We experimented with six supervised machine learning models: random forest, decision tree, support vector machine, multilayer perceptron, naive Bayes, and a stacking ensemble combining them. Our goal was not just accuracy, but also interpretability and practical utility. The stacking classifier consistently outperformed others.

MaliciousPackages

The stacking classifier achieved an F1 score of 94.2%, with precision at 98% and recall at 91% on the training dataset. On the unseen test set, the model achieved an F1 score of 90%, confirming its generalizability. Notably, textual features (extracted from source code using tools like Packj) contributed significantly to performance, particularly when identifying suspicious API usage.

We also analyzed feature importance and found that metadata-based indicators such as invalid homepage, invalid author email, and license mismatch were among the most predictive features, often more so than code-level indicators. This suggests that attacker behavior is often visible in how a PyPI package is configured and published, not just in what its code does.

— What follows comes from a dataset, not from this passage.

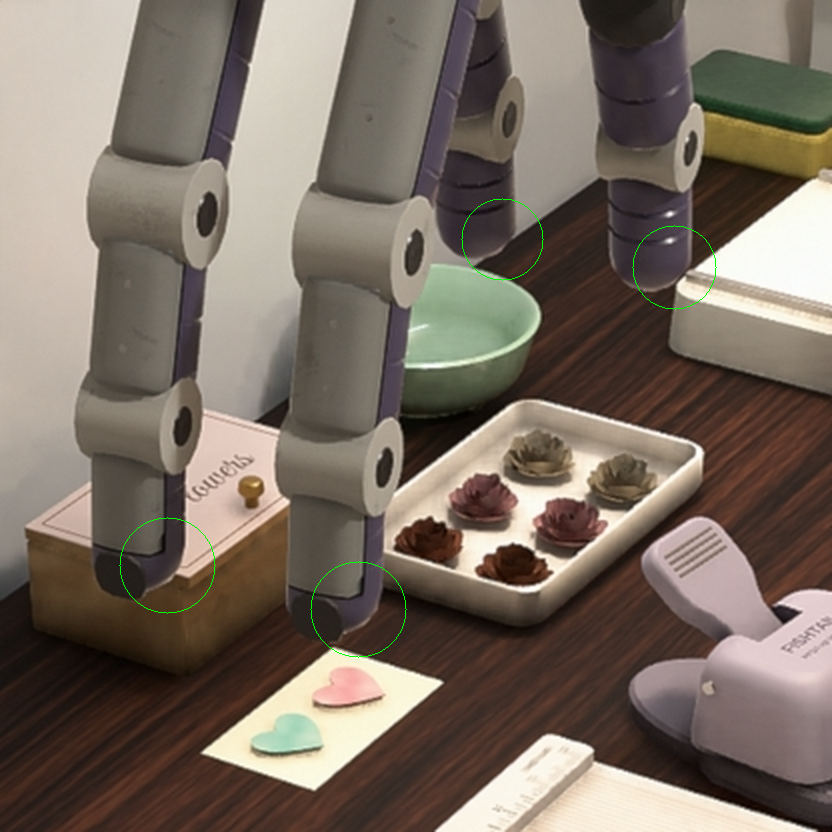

When evaluated on a separate test set of previously unseen PyPI packages, the model maintained similarly strong performance. This shows it generalizes well and can serve as an early-warning system for malicious package detection. Since our approach does not rely on deep static or dynamic analysis, it remains lightweight and suitable for real-time integration into package registries or continuous integration pipelines.

By combining machine learning with targeted feature design, we offer a practical and proactive method for identifying threats in the Python software supply chain. Our results show that metadata-driven models combined with text features can effectively surface early signals of malicious intent helping protect developers and users from compromised PyPI packages before they reach widespread adoption.